Zeus’un üvey kardeşi… Üvey kardeş, yani yarım kardeş, Zeus, diye tekrarlıyorum içimde. Sonuçta Kheiron üst gövdesi erkek ve alt tarafı at olan bir at-insan. Kendisini iki kere yarım olarak gören birinin oturma odasında böylesi resimler bulundurmasına şaşırmamalı. Ben evime eminim tam bir at ve tam bir insan resmi asardım ve bu resimler olması gerektiği gibi güzelce birbirlerine uzak dururlardı.
Friedrich’ten hoşlanıyorum. Normal insanların çoktan uykuya daldığı saatte telefonlaşmaya başlıyor ve şafak sökümüne kadar Shakspeare’in çevirileri üzerine konuşuyoruz. Hangi tür müziği sevdiğimi biliyor. Tahminlerde bulunuyor ve sonra sevinçle haykırıyor: Biliyordum işte! Evet, Gustav Mahler’in 5. Senfonisi’ndeki Adagietto’yu da bildi. Üstelik Friedrich’in benim gibi Almanca’da artikel sorunları var. Bence, ondan hoşlanmam için bu bile yeterli bir neden.

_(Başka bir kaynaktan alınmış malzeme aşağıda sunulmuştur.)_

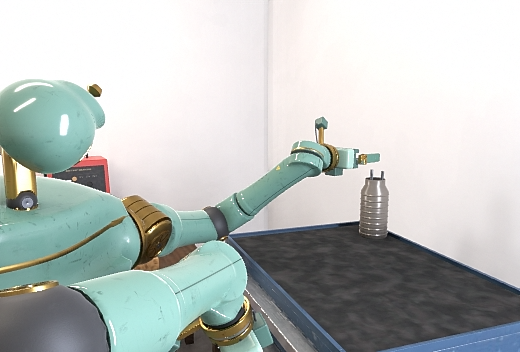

Friedrich’in anne babası Türkiye’den geliyor. İkisi de saf kan Türk olduğu için ona Friedrich’e benzer bir tınısı dahi olmayan bir isim koymuşlar. Onu Friedrich olarak çağıran tek kişi benim. Çünkü tanıştığımız gün ikimizin de elinde adı Friedrich Nietsche olan bir filozofun bir kitabı vardı.
Friedrich’i Friedrich olarak çağırmam hoşuna gidiyor, Kevin, Casimir veya Louis demenden daha iyi diyor ve devam ediyor: Almanlar da artık eskisi gibi öyle iki tane tam değiller ki.
Almanca aslından çeviren: Menekşe Toprak
Safiye Can Offenbach’ta doğdu. Frankfurt Goethe Üniversitesi’nde felsefe, psiko-analitik ve hukuk bilimleri okudu. Master eğitiminden sonra Alman dili ve edebiyatı ile sanat tarihi bölümlerini bitirdi. Horst Bingel Vakfı’na bağlı edebiyat derneğinde çalıştı. Çeşitli yazı şiir atölyelerini yönetti ve uluslararası af örgütü International Amnesty’de gönüllü görev aldı. Bir süre liselerde Almanca öğretmenliği yaptıktan sonra, uzun yıllar Burghofbühne tiyatrosunda reji asistanı olarak çalıştı.
Edebiyatta şiire ağırlık veren Can’ın şiir ve düzyazıları hem görsel hem de somut özellikler taşıyor.
Safiye Can çok sayıda ödülün sahibi ve bağımsız yazar ve çevirmen olarak Frankfurt’ta yaşıyor.